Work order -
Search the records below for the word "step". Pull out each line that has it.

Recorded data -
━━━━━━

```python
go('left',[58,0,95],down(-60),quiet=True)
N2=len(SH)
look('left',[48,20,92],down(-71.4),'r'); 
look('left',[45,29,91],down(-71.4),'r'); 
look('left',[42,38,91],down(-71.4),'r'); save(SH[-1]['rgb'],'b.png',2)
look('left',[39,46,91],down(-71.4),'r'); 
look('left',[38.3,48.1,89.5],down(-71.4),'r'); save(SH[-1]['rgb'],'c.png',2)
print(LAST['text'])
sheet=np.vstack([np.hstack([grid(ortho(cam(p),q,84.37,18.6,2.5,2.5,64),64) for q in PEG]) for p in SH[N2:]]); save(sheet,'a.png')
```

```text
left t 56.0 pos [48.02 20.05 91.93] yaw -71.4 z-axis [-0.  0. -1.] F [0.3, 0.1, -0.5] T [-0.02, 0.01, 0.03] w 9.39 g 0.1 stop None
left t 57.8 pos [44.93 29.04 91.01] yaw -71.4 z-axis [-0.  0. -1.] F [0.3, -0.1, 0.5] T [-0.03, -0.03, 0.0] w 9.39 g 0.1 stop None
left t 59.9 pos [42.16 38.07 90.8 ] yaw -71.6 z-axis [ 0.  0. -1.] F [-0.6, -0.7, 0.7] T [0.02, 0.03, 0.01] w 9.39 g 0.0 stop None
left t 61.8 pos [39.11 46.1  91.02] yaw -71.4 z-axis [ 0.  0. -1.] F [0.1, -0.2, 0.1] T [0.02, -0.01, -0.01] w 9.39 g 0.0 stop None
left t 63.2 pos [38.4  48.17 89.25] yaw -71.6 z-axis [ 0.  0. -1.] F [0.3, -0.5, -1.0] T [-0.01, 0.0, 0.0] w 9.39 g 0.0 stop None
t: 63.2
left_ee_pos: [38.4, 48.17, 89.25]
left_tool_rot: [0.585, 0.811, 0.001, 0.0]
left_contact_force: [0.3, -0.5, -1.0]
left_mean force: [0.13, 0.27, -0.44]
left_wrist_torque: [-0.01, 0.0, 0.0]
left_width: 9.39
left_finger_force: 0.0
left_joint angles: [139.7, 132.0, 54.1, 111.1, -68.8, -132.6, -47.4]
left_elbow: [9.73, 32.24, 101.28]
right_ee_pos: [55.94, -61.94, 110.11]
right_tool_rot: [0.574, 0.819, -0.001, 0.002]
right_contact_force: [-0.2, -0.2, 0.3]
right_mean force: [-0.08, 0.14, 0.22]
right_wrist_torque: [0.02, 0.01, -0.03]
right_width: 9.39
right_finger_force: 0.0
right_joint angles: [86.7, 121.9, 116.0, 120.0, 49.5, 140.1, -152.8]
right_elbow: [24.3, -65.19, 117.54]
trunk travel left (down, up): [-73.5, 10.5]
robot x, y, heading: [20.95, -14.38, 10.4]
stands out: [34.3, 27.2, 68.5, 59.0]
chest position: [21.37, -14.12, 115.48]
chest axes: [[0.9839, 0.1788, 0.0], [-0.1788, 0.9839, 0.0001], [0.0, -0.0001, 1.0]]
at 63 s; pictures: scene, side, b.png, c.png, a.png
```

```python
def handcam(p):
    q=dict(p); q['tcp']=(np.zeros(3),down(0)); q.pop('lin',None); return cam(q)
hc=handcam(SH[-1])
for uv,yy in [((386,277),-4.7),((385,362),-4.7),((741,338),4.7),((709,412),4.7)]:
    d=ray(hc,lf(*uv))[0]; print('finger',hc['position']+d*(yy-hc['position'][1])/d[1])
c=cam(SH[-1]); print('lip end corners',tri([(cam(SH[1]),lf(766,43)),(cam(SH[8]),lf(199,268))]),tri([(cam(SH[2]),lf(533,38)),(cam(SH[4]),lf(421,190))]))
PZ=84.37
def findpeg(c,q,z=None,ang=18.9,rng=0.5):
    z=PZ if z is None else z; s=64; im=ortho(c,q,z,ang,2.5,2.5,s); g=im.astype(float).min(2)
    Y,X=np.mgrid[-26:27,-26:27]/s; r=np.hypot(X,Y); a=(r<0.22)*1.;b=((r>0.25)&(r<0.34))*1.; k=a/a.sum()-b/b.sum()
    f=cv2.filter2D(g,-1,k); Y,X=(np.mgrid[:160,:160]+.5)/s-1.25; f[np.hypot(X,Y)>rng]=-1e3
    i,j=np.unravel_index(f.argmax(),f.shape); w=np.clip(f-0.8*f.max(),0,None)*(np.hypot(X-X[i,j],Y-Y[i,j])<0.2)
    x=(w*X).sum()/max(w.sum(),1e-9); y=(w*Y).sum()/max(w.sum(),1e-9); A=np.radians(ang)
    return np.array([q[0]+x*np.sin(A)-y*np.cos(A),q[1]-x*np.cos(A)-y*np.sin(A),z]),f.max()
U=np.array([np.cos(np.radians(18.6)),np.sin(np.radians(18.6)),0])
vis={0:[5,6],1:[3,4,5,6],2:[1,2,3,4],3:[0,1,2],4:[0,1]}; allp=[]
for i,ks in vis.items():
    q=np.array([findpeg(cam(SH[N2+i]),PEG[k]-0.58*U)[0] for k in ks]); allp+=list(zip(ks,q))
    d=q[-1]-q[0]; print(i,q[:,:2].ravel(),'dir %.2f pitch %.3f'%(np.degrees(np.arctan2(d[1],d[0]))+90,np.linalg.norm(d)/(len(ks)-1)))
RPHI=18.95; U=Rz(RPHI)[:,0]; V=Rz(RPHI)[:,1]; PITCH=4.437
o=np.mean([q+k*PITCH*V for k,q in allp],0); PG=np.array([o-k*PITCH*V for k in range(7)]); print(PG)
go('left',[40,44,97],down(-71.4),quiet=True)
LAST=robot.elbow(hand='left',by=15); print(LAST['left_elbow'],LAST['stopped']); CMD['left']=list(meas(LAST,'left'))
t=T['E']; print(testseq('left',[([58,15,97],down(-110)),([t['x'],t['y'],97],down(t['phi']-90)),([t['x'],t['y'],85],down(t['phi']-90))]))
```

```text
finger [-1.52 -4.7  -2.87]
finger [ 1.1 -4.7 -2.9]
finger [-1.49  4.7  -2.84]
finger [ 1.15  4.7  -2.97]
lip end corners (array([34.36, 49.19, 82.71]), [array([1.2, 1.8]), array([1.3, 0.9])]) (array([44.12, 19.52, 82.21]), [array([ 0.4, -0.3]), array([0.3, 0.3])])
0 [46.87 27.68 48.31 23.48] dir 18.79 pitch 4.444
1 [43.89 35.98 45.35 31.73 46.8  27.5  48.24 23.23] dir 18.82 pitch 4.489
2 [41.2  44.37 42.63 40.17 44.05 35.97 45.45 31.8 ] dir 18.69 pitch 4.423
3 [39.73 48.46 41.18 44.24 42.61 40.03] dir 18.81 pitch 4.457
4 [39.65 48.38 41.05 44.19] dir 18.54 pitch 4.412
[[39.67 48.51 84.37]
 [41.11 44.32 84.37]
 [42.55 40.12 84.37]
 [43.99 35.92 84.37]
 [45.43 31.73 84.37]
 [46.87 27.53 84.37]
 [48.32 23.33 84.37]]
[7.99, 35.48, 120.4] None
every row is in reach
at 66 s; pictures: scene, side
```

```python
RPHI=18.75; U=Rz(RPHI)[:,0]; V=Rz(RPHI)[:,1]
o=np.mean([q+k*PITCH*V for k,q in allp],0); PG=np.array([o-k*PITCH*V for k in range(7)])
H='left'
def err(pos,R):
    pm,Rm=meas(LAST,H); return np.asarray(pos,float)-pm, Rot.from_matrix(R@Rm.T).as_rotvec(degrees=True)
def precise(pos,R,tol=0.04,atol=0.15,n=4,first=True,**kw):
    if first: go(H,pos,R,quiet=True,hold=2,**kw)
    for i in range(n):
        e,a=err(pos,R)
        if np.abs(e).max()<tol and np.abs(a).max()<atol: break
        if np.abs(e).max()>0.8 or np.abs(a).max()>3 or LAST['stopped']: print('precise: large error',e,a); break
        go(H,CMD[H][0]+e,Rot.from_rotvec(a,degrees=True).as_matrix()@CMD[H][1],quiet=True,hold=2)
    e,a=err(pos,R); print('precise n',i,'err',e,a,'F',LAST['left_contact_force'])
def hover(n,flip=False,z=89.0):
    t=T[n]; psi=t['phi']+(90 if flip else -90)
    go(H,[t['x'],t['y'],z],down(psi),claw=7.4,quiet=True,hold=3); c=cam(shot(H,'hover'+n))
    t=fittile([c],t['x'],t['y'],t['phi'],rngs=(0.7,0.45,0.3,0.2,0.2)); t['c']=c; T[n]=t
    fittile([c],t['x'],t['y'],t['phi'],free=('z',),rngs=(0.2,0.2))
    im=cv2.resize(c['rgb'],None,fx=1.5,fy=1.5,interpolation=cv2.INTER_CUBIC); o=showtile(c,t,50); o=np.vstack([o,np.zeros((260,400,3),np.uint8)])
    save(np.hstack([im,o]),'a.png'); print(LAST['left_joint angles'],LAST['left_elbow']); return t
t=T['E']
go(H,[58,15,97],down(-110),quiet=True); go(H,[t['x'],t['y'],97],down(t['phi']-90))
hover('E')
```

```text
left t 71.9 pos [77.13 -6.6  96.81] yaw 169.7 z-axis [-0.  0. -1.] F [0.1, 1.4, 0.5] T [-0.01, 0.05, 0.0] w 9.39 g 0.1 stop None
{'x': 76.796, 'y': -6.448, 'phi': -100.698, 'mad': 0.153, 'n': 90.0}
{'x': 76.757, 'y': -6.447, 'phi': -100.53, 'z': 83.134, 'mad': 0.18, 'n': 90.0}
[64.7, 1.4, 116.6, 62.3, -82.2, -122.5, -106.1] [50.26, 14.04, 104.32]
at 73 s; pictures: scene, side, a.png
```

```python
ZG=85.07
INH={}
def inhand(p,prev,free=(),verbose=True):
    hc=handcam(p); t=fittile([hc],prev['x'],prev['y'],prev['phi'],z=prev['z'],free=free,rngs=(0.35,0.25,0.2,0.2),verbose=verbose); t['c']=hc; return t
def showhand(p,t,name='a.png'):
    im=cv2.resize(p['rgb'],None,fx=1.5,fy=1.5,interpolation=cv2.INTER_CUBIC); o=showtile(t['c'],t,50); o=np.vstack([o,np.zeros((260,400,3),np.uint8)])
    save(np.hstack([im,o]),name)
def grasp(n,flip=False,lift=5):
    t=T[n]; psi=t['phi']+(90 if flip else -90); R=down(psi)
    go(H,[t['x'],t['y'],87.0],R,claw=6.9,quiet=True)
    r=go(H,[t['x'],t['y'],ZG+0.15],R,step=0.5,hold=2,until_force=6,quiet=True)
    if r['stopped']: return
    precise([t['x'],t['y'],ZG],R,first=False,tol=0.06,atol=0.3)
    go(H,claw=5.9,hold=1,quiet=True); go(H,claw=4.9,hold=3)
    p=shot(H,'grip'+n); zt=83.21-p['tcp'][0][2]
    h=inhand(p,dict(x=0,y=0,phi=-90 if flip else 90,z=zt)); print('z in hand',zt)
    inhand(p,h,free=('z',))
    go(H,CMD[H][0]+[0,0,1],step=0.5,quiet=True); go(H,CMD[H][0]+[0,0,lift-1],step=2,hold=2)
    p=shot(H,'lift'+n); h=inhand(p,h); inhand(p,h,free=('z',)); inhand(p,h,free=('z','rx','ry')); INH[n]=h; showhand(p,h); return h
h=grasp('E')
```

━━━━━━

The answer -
    r=go(H,[t['x'],t['y'],ZG+0.15],R,step=0.5,hold=2,until_force=6,quiet=True)
    go(H,CMD[H][0]+[0,0,1],step=0.5,quiet=True); go(H,CMD[H][0]+[0,0,lift-1],step=2,hold=2)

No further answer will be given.